I’ve noticed that my kids, especially my younger ones, have paid attention to that and without me applying any pressure whatsoever, have started modeling it. And so, at one point, a while back, I got really pretty dishes that I liked. And, um, I started becoming more intentional with making sure I was actually nourishing myself because I realized I had been under eating and I’ve talked about this some before.

Um, and so I would get up and I would make a delicious meal that had enough protein. I would make some either seafood or grass fed meat and eggs and sauerkraut and berries or whatever it may be. And I wouldn’t expect them to eat that. I would just get up and make that and enjoy it. And then slowly, one by one, that my younger kids all started asking if they could do that too.

And now, we get to make breakfast together and share that calm, slow morning together. And they’re naturally wanting to eat those foods and they love them. They get excited by the idea of them. They get to choose them. And rather than me forcing that from the outside, I’ll just ask them at night, like I’m making this for breakfast.

If you would like it, let me know and I can put some extra in the pan. Um, and it’s led to more connection. It also has led to more curiosity in them. Um, asking about nutrition. They got curious about their genes and how they can best support their individual bodies, which is something ironically I do with athletes and work with people on.

I hadn’t pushed on them, now they’re curious about it. And now they have copies of their own genetics, and they know which ones of them might benefit from more B vitamins, or might need some extra protein support, or might need choline. And they’re making those decisions, not because I pushed it, but because they’re curious.

And I think that’s where the difference is. And as a counterpoint here, I would give the example, this is a silly and also a little bit extreme in my case example, that when I, I wanted to get my ears pierced as a kid and I wasn’t able to until my parents decided the arbitrary age of 13. So I finally got my ears pierced and then a couple years later when I wanted to get a second piercing in my earlobe, they said no.

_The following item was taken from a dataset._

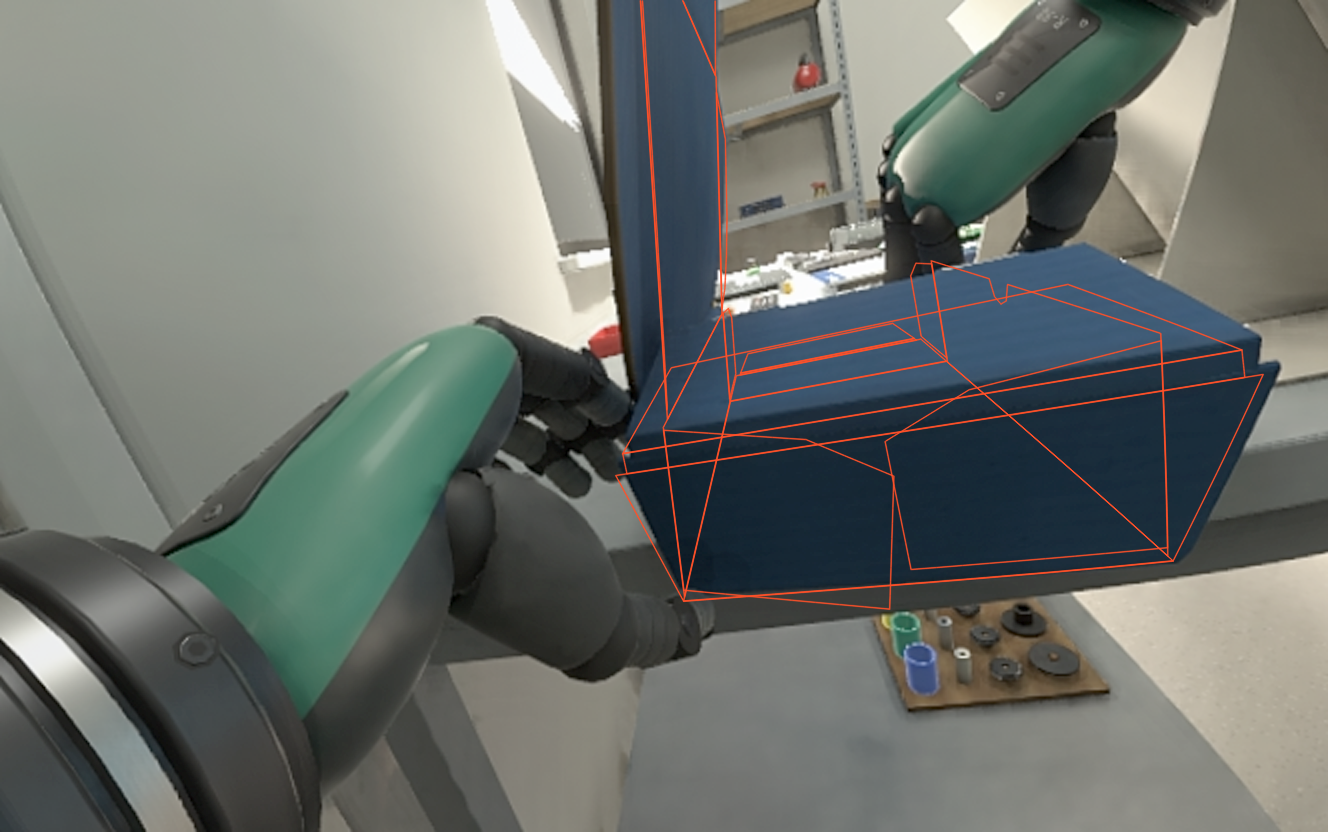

And I can understand their reasons for that and that, but at the time that created an enticing kind of atmosphere around piercings for me because they were forbidden. And so by the time I was 18 and able to make that decision, I at one point, I think, had up to 33 piercings in my body. And it took me realizing at one point, when I couldn’t sleep on either side of my body because I had piercings in my ears, that this was not actually comfortable, nor fun. Nor did I actually want that, but because it was forbidden it became enticing.

So, I wanted to avoid creating that situation with my kids. Not just in piercings, but also in the, because, you know, piercings could be removed, but in things like their relationship with food, especially their relationship with themselves, their relationship with learning, their relationship with their environment, um, with their habits, all of those things.

And so, I have certainly, by no means, done this perfectly, but that’s kind of what I’ve tried to keep in mind as, to guide my parenting approach is that they are their, in their own infinite autonomous being and to help them develop trust in themselves as a partner and through connection, not through coercion.

And it’s kind of a beautiful full circle moment about this recently. My 13 year old daughter wanted to get a second piercing as well. And I got to, like when she asked about it, I felt all those memories of when I wanted that. And I was so happy to be able to get curious about it with her, ask her what she liked about that, realize that earlobe piercings can be taken out, that it’s not long term harm to the body, and to be able to take her to go get those.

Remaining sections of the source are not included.